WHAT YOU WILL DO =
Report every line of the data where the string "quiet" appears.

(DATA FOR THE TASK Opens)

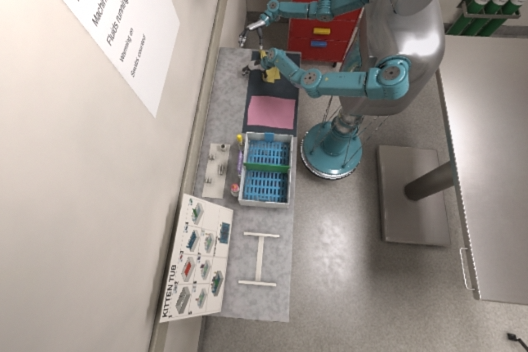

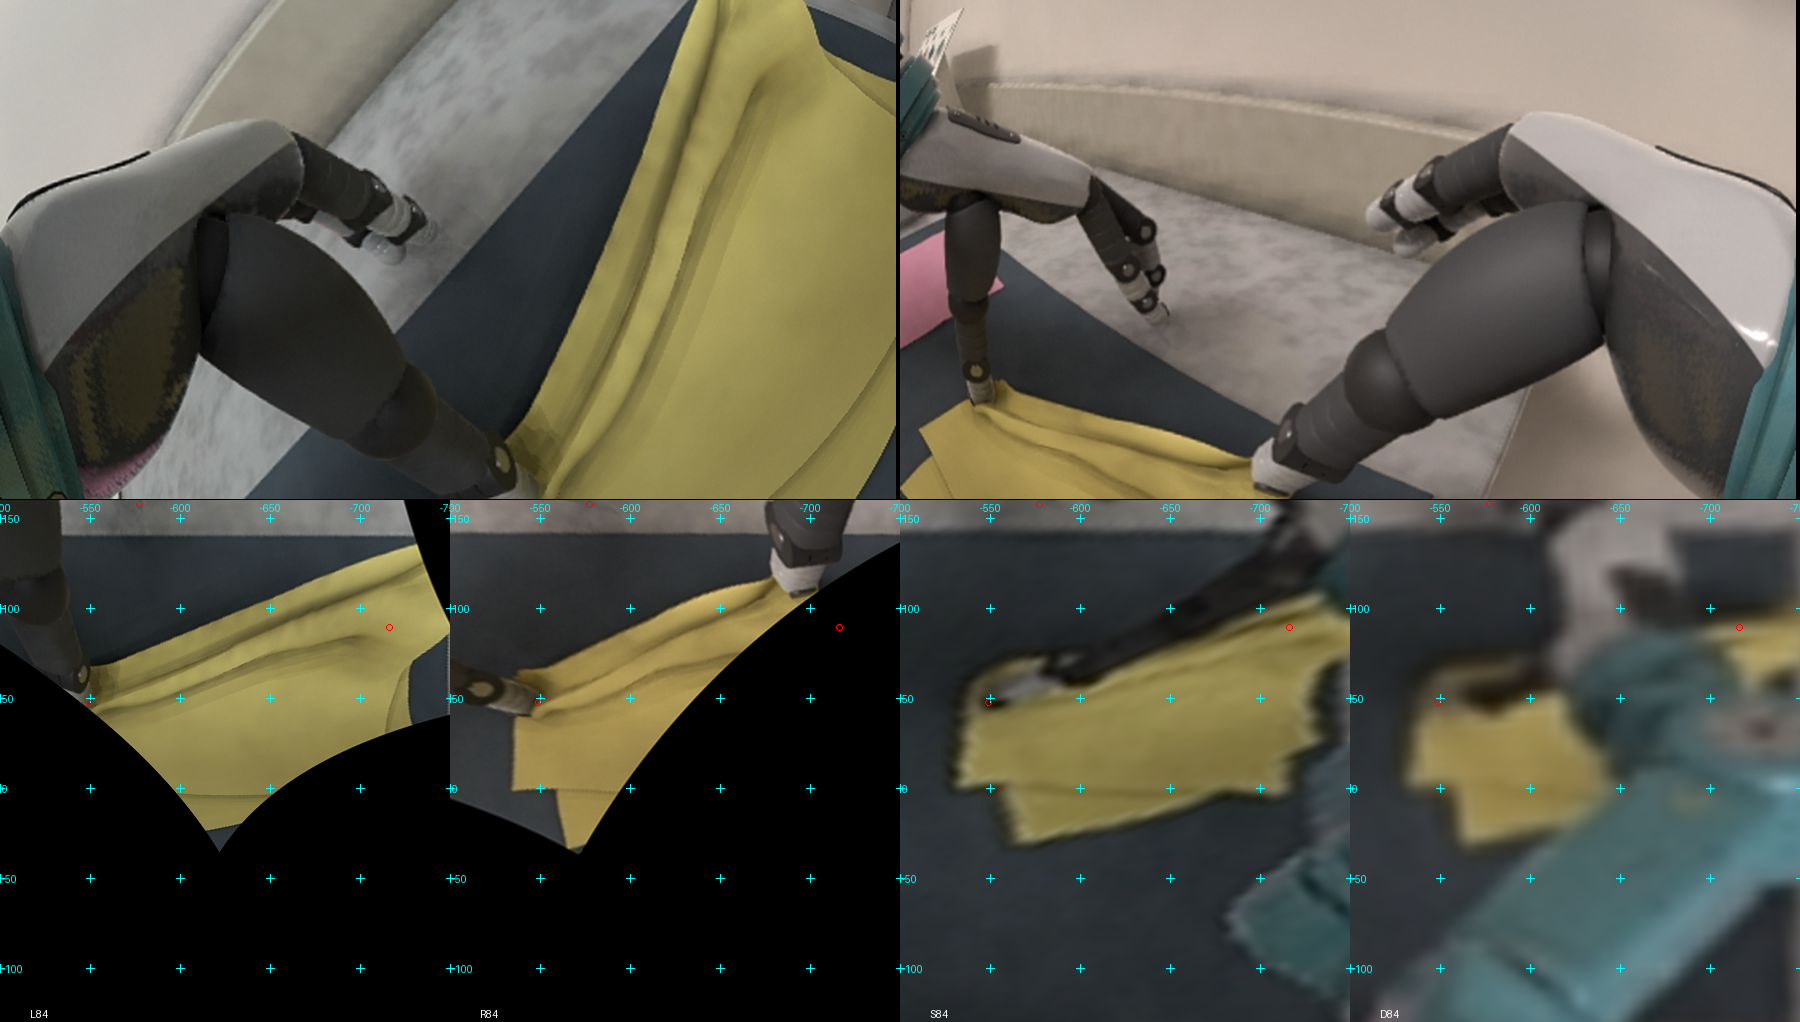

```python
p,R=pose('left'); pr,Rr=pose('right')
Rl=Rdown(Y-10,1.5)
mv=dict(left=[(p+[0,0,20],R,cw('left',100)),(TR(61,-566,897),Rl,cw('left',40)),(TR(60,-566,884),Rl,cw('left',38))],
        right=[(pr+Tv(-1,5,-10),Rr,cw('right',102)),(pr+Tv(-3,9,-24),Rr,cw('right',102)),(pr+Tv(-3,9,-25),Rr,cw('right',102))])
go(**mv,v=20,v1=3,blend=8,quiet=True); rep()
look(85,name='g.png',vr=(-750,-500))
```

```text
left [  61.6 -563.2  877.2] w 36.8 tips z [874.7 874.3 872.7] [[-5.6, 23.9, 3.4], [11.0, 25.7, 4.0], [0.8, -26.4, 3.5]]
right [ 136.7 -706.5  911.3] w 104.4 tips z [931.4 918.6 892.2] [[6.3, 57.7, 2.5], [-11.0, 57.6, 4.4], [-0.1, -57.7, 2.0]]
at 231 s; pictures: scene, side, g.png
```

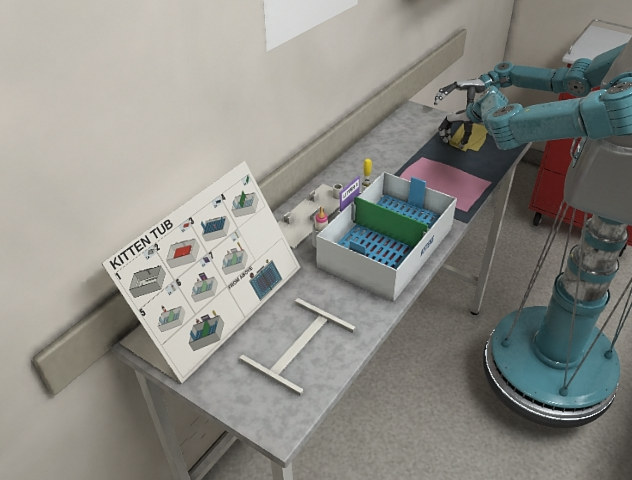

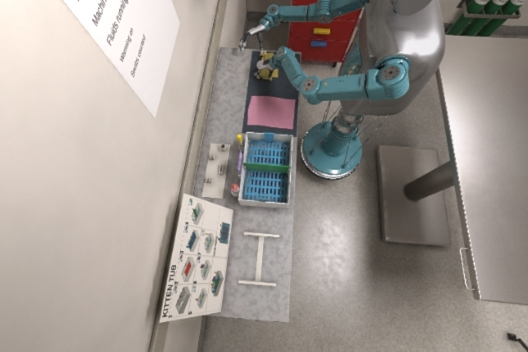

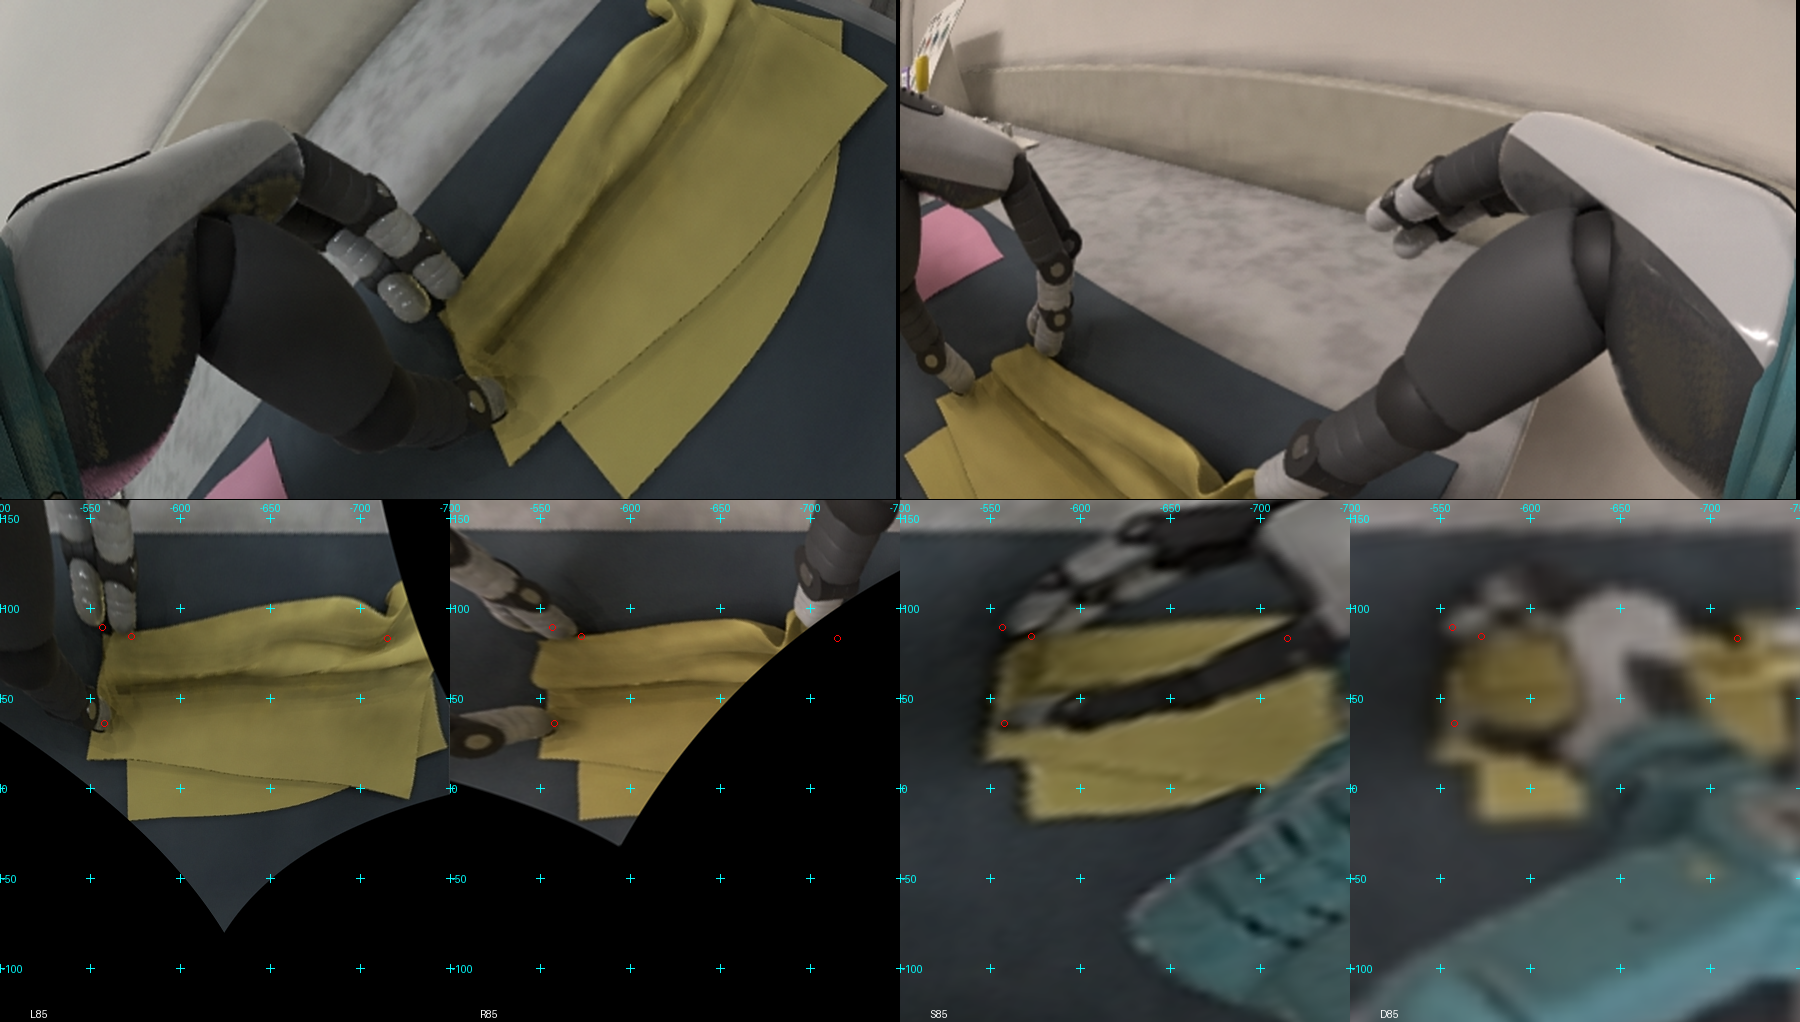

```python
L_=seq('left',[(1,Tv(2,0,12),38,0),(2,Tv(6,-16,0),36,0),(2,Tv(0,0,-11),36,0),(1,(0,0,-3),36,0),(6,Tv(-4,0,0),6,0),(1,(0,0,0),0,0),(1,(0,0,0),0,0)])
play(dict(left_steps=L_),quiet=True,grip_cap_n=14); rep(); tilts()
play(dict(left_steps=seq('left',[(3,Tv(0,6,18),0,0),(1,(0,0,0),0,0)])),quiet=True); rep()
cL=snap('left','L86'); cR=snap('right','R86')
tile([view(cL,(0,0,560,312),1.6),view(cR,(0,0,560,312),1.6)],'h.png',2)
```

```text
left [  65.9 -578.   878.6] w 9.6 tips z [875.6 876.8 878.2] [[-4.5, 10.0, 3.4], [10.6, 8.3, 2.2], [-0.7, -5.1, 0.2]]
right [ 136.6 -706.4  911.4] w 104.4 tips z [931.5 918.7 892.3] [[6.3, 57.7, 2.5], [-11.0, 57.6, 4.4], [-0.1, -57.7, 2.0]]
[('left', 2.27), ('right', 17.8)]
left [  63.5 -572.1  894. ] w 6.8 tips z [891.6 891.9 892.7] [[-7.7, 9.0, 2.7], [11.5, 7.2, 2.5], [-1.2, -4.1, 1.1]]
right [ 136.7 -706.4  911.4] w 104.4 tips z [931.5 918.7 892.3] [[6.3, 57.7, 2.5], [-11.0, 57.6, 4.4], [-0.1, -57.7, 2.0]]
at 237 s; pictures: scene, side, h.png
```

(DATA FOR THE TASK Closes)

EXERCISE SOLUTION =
go(**mv,v=20,v1=3,blend=8,quiet=True); rep()
play(dict(left_steps=L_),quiet=True,grip_cap_n=14); rep(); tilts()
play(dict(left_steps=seq('left',[(3,Tv(0,6,18),0,0),(1,(0,0,0),0,0)])),quiet=True); rep()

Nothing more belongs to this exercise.